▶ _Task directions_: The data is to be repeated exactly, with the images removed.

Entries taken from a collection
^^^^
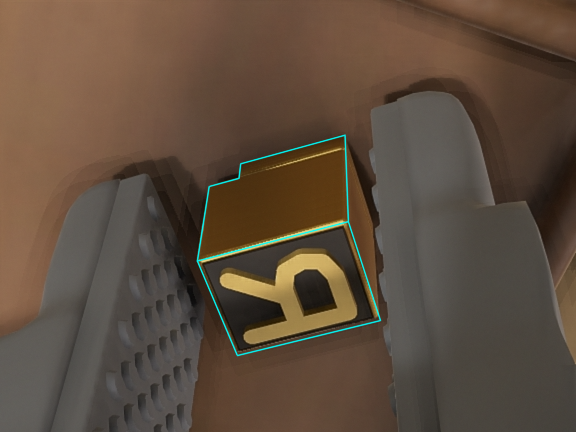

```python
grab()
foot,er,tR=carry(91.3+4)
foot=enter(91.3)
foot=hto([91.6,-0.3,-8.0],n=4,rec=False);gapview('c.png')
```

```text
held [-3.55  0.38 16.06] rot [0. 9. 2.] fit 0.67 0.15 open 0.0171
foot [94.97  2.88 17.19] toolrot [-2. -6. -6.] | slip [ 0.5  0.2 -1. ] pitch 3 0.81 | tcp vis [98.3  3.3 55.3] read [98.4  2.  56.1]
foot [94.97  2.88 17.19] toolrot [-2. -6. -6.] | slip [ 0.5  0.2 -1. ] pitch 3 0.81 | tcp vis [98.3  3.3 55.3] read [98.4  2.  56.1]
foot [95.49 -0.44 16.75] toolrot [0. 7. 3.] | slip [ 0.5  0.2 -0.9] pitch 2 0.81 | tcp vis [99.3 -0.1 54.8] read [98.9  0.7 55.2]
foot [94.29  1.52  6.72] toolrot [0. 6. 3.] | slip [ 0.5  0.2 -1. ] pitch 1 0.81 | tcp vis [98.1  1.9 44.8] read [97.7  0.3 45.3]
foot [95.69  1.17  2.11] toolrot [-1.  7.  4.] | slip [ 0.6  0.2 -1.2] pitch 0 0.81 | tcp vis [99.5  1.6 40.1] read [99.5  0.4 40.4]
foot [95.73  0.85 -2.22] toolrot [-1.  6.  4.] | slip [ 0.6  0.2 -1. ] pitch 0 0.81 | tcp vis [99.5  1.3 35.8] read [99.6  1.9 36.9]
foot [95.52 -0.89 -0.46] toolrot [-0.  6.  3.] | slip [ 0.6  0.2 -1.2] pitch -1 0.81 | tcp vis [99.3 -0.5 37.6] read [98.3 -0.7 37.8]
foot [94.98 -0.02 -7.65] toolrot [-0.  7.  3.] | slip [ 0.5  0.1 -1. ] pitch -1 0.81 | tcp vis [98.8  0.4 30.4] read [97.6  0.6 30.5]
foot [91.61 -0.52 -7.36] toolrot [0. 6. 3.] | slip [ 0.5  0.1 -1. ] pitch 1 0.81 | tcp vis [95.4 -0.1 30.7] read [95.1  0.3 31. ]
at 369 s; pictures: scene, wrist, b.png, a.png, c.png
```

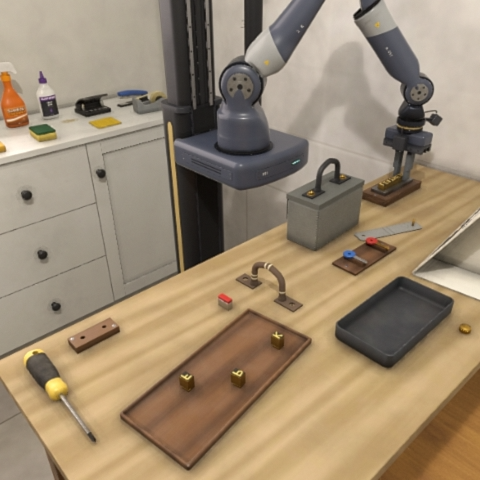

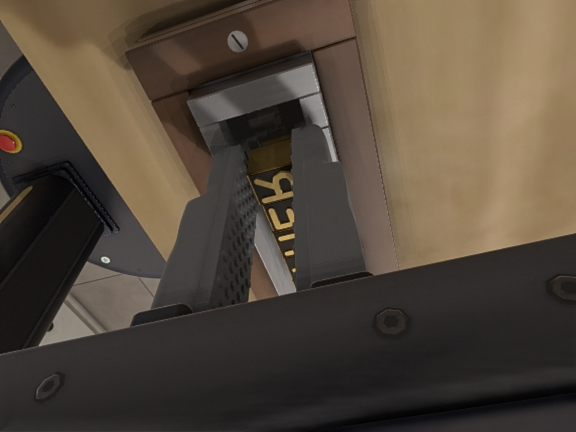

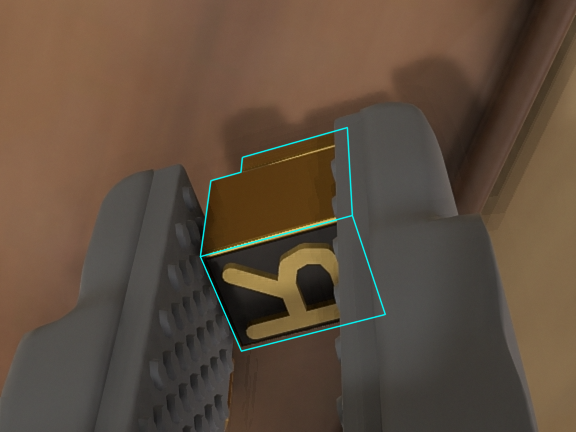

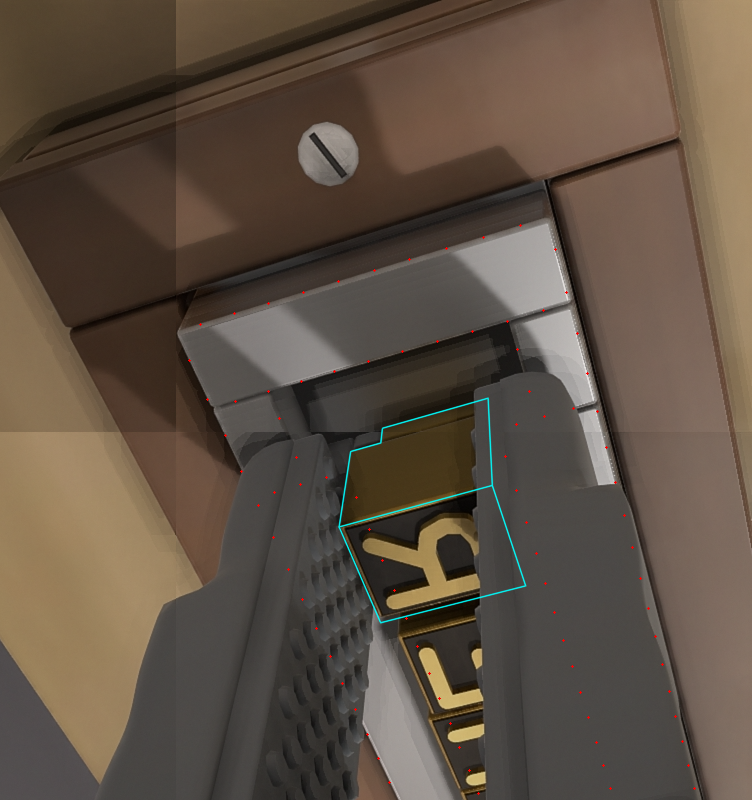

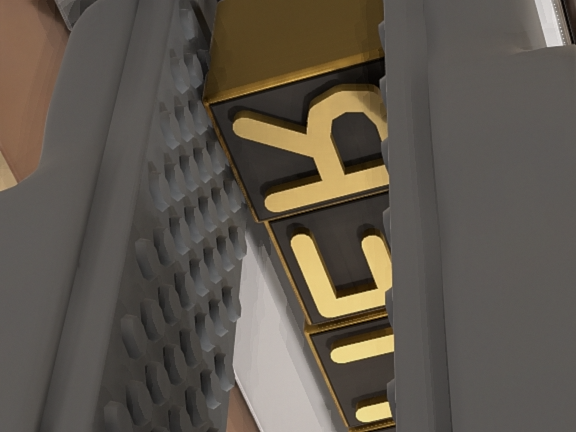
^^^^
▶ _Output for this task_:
```python
grab()
foot,er,tR=carry(91.3+4)
foot=enter(91.3)
foot=hto([91.6,-0.3,-8.0],n=4,rec=False);gapview('c.png')
```

```text
held [-3.55  0.38 16.06] rot [0. 9. 2.] fit 0.67 0.15 open 0.0171
foot [94.97  2.88 17.19] toolrot [-2. -6. -6.] | slip [ 0.5  0.2 -1. ] pitch 3 0.81 | tcp vis [98.3  3.3 55.3] read [98.4  2.  56.1]
foot [94.97  2.88 17.19] toolrot [-2. -6. -6.] | slip [ 0.5  0.2 -1. ] pitch 3 0.81 | tcp vis [98.3  3.3 55.3] read [98.4  2.  56.1]
foot [95.49 -0.44 16.75] toolrot [0. 7. 3.] | slip [ 0.5  0.2 -0.9] pitch 2 0.81 | tcp vis [99.3 -0.1 54.8] read [98.9  0.7 55.2]
foot [94.29  1.52  6.72] toolrot [0. 6. 3.] | slip [ 0.5  0.2 -1. ] pitch 1 0.81 | tcp vis [98.1  1.9 44.8] read [97.7  0.3 45.3]
foot [95.69  1.17  2.11] toolrot [-1.  7.  4.] | slip [ 0.6  0.2 -1.2] pitch 0 0.81 | tcp vis [99.5  1.6 40.1] read [99.5  0.4 40.4]
foot [95.73  0.85 -2.22] toolrot [-1.  6.  4.] | slip [ 0.6  0.2 -1. ] pitch 0 0.81 | tcp vis [99.5  1.3 35.8] read [99.6  1.9 36.9]
foot [95.52 -0.89 -0.46] toolrot [-0.  6.  3.] | slip [ 0.6  0.2 -1.2] pitch -1 0.81 | tcp vis [99.3 -0.5 37.6] read [98.3 -0.7 37.8]
foot [94.98 -0.02 -7.65] toolrot [-0.  7.  3.] | slip [ 0.5  0.1 -1. ] pitch -1 0.81 | tcp vis [98.8  0.4 30.4] read [97.6  0.6 30.5]
foot [91.61 -0.52 -7.36] toolrot [0. 6. 3.] | slip [ 0.5  0.1 -1. ] pitch 1 0.81 | tcp vis [95.4 -0.1 30.7] read [95.1  0.3 31. ]
at 369 s; pictures: scene, wrist, b.png, a.png, c.png
```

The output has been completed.